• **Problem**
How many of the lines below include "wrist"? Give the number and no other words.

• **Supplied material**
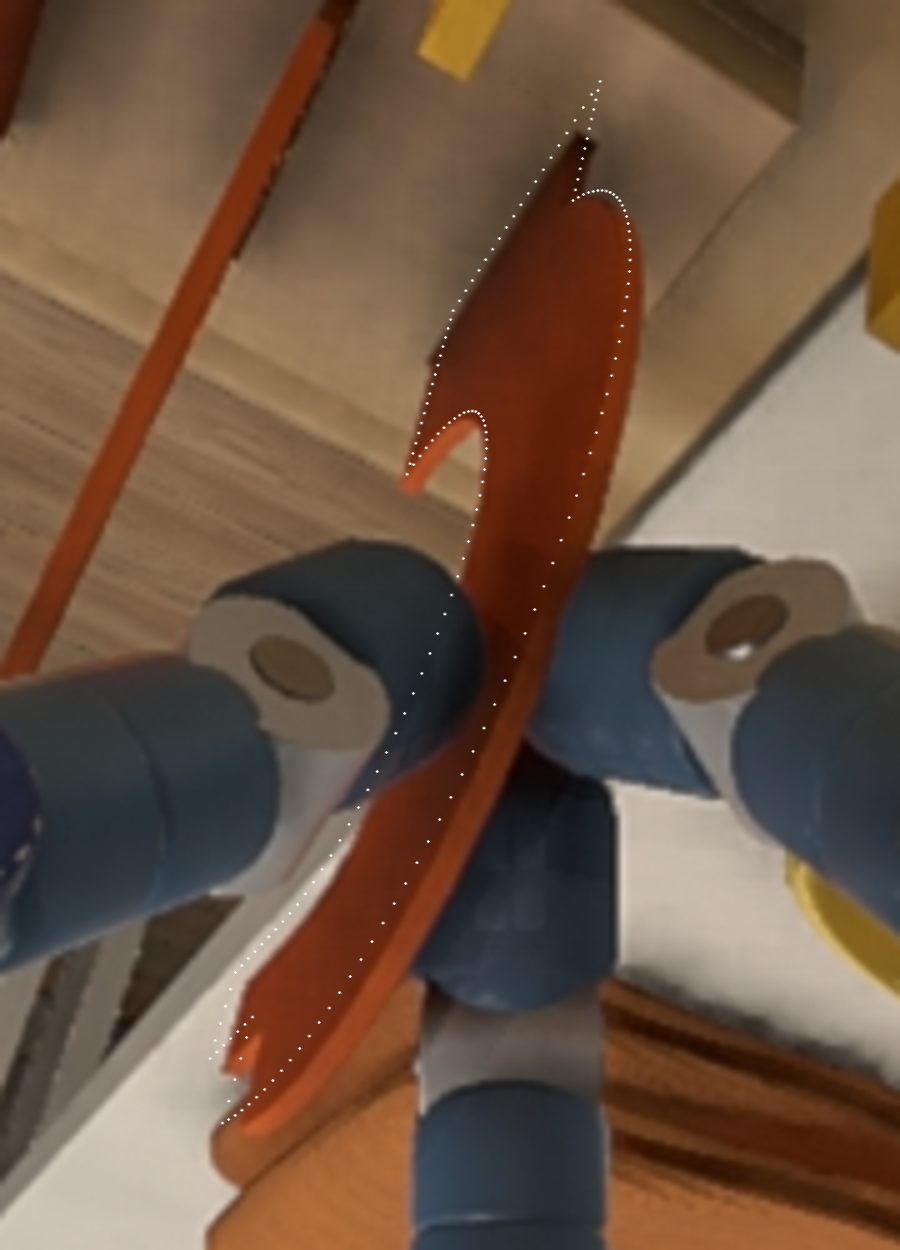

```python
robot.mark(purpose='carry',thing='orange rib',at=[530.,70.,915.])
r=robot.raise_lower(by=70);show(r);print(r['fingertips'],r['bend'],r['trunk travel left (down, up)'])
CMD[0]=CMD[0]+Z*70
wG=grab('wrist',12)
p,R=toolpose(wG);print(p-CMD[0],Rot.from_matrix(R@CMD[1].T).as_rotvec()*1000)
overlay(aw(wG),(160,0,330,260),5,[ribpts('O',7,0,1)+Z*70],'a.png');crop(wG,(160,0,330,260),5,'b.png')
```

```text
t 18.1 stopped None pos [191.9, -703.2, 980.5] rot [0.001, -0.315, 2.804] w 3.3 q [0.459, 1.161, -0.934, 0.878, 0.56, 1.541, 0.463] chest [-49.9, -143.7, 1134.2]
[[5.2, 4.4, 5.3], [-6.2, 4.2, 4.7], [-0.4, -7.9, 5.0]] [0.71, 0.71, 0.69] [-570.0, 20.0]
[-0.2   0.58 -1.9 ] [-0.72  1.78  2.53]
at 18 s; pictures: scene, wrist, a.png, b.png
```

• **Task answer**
2